All of a sudden, he began to pace, just outside the reach of the pumpkin vines. I felt my heartbeats begin to steady. He was not quite as composed as I had thought.

“I thought to myself,
You are an idiot, Pascal!’
he Went on. “You’ve just held the girl you love, the one you know you want to marry in your arms. And what did you do?
You let some smooth-talking courtier take you away, never mind the fact that he’s her father. So I turned around and went back, but by then you were gone.”
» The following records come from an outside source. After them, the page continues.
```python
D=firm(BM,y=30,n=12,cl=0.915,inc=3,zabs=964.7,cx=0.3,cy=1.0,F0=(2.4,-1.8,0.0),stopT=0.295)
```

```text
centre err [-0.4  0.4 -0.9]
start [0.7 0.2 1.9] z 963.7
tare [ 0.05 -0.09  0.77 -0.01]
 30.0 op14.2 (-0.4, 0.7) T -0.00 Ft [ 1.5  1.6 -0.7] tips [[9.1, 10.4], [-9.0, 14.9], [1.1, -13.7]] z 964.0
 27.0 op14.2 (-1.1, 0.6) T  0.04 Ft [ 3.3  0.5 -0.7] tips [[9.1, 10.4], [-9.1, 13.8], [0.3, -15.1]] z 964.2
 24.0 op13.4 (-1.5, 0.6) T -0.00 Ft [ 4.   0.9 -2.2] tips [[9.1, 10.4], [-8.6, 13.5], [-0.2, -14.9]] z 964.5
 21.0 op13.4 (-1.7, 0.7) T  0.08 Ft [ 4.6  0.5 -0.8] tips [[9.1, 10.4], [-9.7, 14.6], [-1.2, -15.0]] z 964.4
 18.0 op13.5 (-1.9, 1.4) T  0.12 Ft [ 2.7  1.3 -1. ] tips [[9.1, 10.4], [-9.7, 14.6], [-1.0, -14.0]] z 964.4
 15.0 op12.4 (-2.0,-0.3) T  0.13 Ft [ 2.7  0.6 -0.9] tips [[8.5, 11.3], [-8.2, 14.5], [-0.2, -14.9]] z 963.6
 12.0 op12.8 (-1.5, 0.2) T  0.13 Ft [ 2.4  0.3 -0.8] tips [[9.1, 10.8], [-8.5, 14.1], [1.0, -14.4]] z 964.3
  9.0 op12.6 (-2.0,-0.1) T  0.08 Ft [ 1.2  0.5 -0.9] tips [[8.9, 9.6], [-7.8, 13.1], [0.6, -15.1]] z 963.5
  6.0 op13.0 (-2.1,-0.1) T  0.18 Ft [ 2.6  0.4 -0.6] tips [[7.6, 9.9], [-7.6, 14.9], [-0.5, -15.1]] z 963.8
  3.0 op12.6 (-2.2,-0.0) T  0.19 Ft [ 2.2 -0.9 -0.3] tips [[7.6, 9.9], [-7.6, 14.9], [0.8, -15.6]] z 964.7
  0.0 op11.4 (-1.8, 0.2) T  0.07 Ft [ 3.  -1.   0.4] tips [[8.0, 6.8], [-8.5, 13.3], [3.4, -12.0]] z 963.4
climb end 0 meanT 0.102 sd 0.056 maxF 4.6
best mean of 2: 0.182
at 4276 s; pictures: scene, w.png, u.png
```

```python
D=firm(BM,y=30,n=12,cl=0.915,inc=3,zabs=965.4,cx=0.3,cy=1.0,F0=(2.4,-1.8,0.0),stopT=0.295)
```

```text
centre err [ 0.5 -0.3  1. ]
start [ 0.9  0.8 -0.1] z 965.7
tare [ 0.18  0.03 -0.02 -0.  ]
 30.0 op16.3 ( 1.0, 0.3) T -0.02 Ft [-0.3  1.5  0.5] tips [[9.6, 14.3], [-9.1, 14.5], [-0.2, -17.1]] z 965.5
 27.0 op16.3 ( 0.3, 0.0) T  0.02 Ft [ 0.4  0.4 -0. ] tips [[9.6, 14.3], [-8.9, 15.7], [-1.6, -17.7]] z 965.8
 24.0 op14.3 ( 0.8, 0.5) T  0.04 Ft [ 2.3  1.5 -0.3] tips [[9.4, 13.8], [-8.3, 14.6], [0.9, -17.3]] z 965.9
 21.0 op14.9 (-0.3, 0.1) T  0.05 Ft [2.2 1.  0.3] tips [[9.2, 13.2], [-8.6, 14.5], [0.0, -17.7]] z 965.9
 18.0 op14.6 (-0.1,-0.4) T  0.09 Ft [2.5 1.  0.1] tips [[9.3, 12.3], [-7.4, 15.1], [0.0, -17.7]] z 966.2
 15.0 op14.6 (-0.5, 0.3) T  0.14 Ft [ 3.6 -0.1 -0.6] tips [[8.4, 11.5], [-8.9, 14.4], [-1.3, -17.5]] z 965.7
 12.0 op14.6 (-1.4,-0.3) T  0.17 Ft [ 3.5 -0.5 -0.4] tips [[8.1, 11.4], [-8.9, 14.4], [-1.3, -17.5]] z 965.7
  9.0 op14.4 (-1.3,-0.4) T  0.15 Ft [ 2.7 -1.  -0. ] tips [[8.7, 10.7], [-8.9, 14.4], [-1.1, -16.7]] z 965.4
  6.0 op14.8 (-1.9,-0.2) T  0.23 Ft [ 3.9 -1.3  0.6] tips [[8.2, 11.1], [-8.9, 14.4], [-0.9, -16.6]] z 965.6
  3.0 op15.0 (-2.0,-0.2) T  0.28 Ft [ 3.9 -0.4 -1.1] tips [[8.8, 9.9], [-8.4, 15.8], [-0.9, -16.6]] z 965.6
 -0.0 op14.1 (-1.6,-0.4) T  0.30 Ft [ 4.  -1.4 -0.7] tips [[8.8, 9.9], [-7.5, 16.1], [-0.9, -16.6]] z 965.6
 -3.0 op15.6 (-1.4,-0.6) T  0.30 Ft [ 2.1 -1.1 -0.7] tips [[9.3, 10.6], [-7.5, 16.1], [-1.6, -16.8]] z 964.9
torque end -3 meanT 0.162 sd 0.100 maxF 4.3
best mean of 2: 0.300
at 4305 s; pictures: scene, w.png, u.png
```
He stopped pacing and reached inside his coat. From an inside pocket, he removed an object wrapped in cloth. Carefully, as if what he held was infinitely precious, he pulled the cloth aside and let it flutter to the ground.

“I found this in the ballroom. You had gone, but you left this behind. And so I wonder . . .” With a graceful movement, he knelt at my feet. “I wonder if I might persuade you to try on this shoe, so that I can be certain that it fits you, and you alone. Please show me I haven’t dreamed this whole thing from start to finish.”

Slowly, Prince Pascal reached out. I put my right foot into his hand. He untied the laces of my sturdy, sensible shoe, then eased it off and set it gently on the ground. In its place, he slid on the slipper made of glass.

“Marry me,” he said. “Please say that you will marry me, Cendrillon. Love me. Let me love you.”

“Yes,” I said. “Yes to all of it.”

He leaned forward then, and kissed me for the second time. And as he did, I felt a band around my heart, one I had grown so accustomed to holding it in place that I no longer noticed its presence, open up, loosen its hold. And as it did, my heart flew free.

Behind us, at the head of my mother’s grave, the dead tree gave a moan. Catching me to him, Pascal
sprang up. With a great crack, the blackened bark split open. A great trembling seized the tree’s every limb, and then the bark peeled back like the skin of an onion. Revealing strong new bark beneath, glimmering pale and fresh in the moonlight.